A company researching the potential of wave energy has been awarded £727,000 to continue its development.

Checkmate Seaenergy, based in Sheerness, was given the cash by Wave Energy Scotland, an initiative backed by the Holyrood government.

The business has spent six years developing a patented device called the Anaconda, which converts wave energy into electricity.

The Anaconda wave energy converter being tested in Strathclyde
The Anaconda wave energy converter being tested in Strathclyde

It gained the funding after successful testing in wave tanks in Haslar near Portsmouth and Strathclyde near Glasgow.

The device is made up of a rubber bulge tube and “power take-off”.

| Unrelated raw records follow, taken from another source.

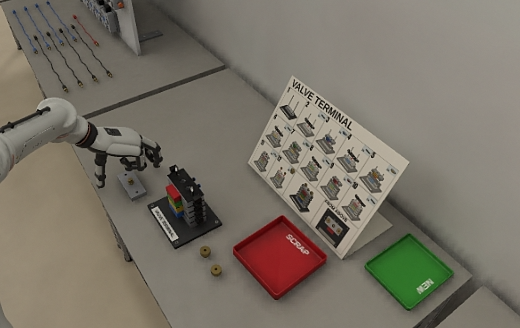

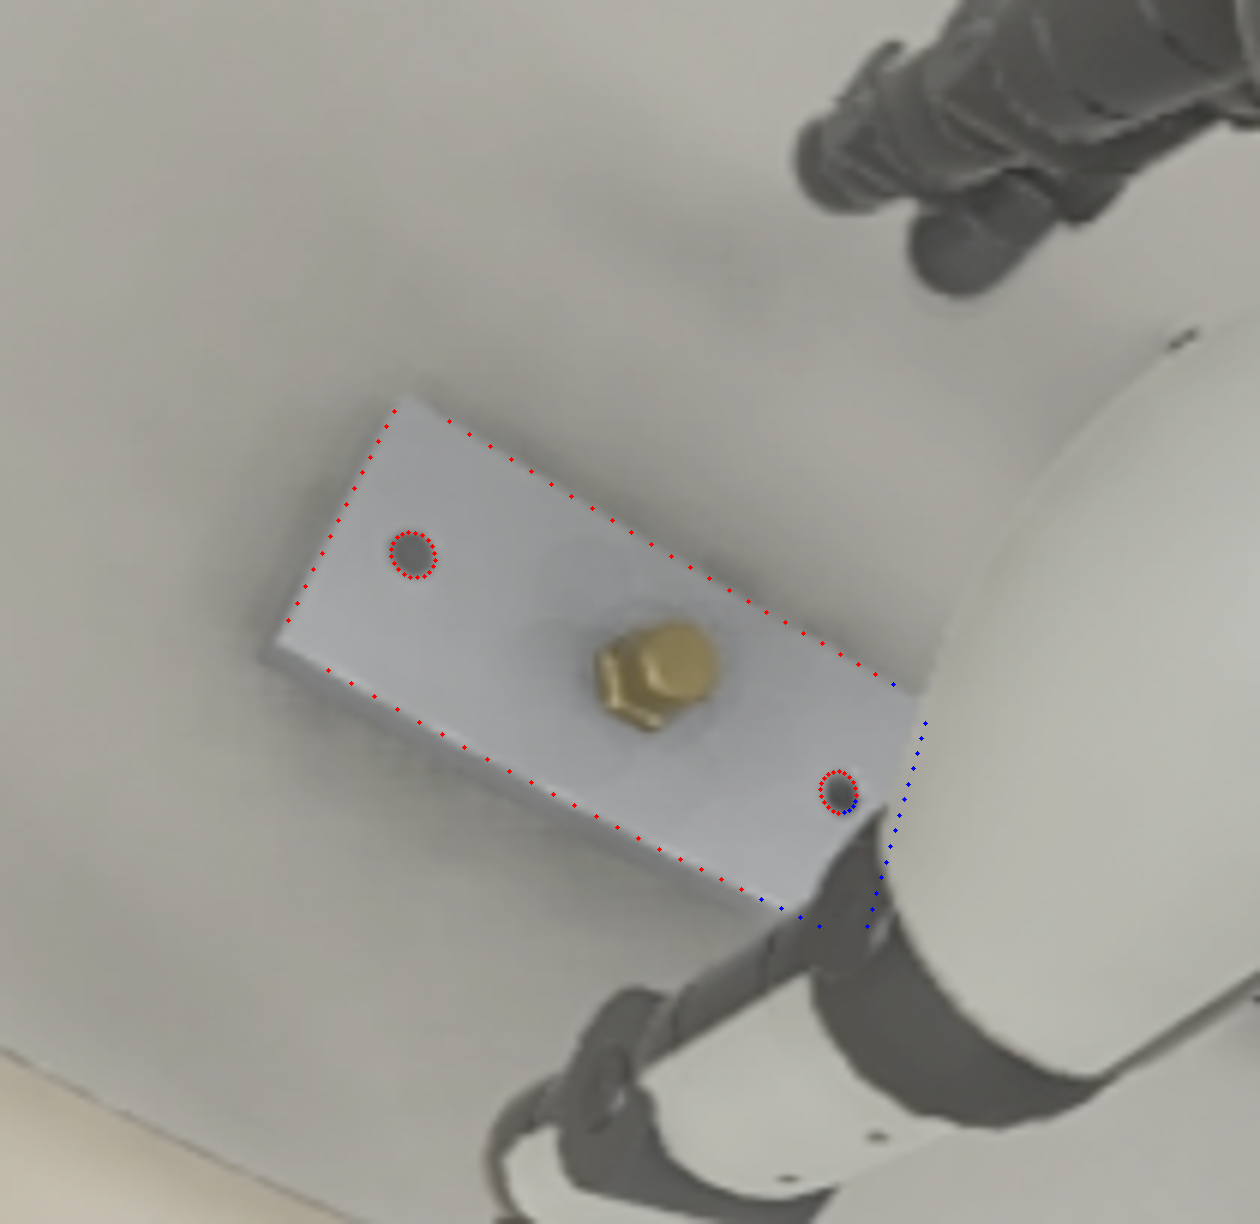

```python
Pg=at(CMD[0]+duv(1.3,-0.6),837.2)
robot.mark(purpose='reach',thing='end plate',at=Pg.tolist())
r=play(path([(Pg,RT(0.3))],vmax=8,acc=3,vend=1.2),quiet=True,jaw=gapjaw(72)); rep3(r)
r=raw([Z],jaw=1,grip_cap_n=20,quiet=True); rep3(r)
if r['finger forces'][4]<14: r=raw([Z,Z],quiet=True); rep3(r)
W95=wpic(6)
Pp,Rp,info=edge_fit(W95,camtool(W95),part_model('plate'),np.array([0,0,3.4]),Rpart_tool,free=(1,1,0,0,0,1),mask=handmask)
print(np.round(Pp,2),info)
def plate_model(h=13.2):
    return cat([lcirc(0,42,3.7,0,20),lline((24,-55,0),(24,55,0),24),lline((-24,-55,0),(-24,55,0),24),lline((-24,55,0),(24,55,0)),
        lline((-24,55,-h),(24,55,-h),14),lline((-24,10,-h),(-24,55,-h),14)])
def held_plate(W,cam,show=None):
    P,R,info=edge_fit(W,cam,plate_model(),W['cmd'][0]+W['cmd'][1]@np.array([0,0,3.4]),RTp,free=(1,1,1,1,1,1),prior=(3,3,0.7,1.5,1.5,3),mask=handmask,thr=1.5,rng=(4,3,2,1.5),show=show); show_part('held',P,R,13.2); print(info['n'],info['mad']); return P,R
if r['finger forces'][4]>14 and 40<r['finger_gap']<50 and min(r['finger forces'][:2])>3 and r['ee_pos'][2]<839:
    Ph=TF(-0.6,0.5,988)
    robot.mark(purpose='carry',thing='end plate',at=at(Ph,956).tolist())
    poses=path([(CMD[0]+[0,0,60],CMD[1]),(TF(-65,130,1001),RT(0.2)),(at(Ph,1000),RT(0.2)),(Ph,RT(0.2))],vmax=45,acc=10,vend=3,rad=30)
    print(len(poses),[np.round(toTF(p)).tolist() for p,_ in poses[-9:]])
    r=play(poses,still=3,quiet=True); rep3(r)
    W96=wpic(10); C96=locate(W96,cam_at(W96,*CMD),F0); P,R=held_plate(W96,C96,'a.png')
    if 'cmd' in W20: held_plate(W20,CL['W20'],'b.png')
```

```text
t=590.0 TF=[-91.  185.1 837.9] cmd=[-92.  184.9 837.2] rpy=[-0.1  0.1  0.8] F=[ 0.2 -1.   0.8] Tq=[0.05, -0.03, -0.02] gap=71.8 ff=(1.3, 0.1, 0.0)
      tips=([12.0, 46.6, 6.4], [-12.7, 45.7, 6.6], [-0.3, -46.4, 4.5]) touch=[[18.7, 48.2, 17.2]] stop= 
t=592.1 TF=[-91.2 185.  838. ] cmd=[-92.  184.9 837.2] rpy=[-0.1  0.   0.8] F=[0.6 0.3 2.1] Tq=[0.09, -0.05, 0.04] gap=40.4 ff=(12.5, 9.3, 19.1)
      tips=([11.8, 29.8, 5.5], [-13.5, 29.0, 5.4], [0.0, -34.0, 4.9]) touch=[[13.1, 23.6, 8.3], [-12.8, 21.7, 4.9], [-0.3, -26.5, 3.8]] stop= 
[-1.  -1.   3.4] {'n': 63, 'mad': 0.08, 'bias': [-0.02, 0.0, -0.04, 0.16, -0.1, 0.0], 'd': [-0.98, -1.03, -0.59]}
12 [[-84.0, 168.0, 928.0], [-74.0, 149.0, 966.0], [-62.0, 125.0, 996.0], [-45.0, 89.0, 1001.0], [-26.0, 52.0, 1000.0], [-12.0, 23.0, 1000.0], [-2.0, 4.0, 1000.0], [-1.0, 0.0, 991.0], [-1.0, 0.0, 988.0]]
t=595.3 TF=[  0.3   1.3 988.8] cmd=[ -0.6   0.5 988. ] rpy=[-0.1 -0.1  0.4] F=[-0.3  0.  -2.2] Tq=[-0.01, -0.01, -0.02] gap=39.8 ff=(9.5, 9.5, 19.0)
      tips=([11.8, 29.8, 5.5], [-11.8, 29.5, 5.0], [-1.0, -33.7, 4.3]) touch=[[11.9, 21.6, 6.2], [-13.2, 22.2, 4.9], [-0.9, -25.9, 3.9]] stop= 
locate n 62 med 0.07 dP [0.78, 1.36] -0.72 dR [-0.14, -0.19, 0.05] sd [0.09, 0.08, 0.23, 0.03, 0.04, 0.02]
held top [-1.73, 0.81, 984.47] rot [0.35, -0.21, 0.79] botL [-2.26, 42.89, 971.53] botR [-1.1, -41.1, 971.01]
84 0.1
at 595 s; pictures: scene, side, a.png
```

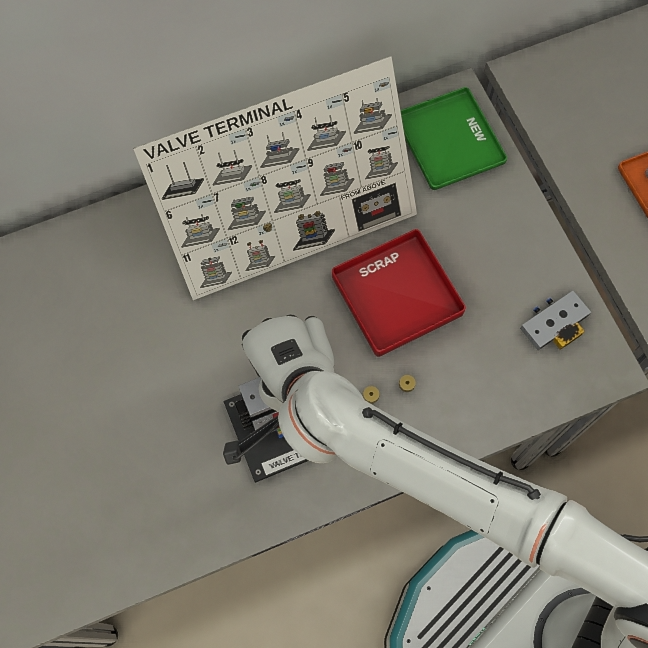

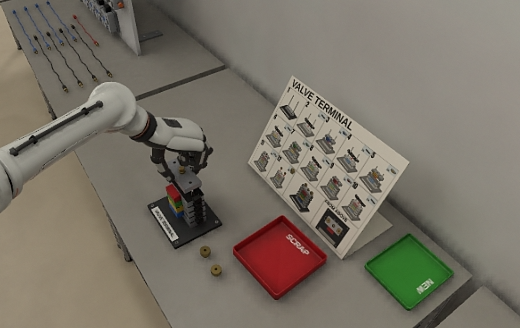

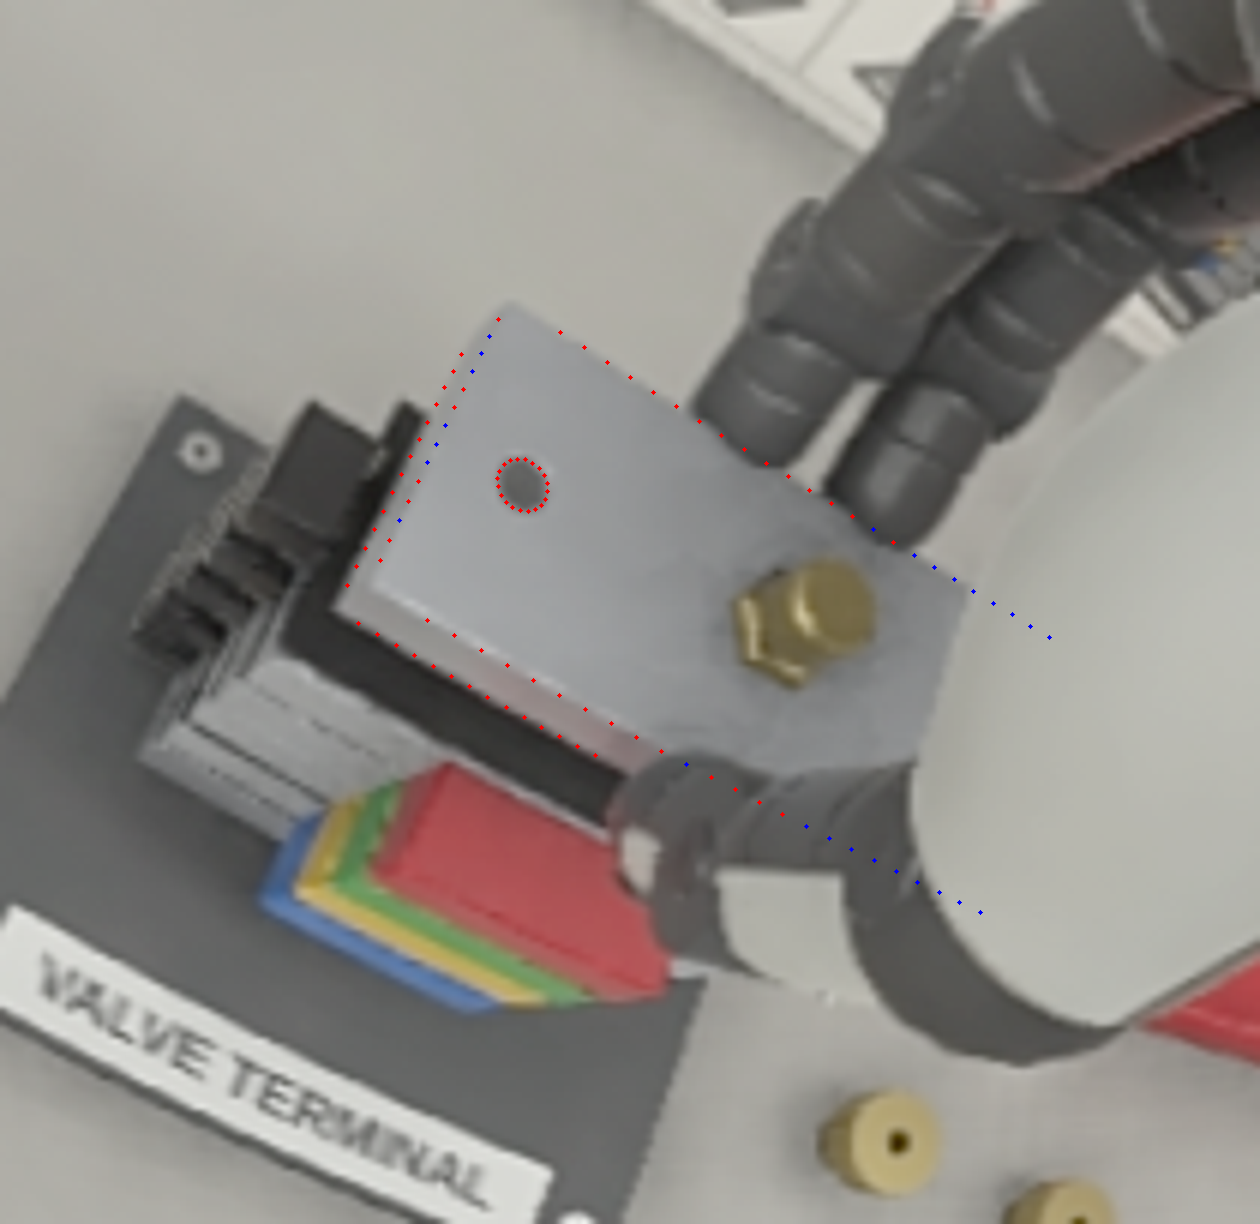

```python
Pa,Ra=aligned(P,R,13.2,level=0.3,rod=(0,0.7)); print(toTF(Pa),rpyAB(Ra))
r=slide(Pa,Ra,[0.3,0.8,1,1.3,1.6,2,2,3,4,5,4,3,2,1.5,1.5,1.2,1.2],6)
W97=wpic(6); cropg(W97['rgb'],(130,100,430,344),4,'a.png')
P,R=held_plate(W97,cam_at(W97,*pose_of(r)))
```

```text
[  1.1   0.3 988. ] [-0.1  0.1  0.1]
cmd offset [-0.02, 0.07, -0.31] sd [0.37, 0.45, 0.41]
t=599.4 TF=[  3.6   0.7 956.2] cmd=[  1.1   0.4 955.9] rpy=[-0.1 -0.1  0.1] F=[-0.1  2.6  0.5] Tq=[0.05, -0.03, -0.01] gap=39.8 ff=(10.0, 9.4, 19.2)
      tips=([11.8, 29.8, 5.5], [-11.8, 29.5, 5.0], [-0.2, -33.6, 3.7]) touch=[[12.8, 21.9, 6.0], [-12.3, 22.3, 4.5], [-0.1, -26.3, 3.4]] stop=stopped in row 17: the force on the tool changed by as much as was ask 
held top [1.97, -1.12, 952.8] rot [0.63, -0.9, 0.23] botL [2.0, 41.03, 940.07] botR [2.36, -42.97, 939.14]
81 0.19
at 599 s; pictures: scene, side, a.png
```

The cash-injection will be used to develop a new prototype and to improve its “tube absorber technology”.

The firm’s chief executive is Des Crampton, a former managing director of Medway Ports in Sheerness Docks and an ex-engineering manager at the town’s old steel works.

Chairman Paul Auston said: “The funding represents a significant milestone in the Anaconda journey.

“Investment into the invention has been mainly funded by Checkmate from its own resources.

“With Wave Energy Scotland, an arm of the Scottish government, providing, cumulatively, over a million pounds of additional investment, this is a clear signal of confidence in the invention and in its ability to deliver a step change in the costs of generating electrical power from the waters around coastal areas.”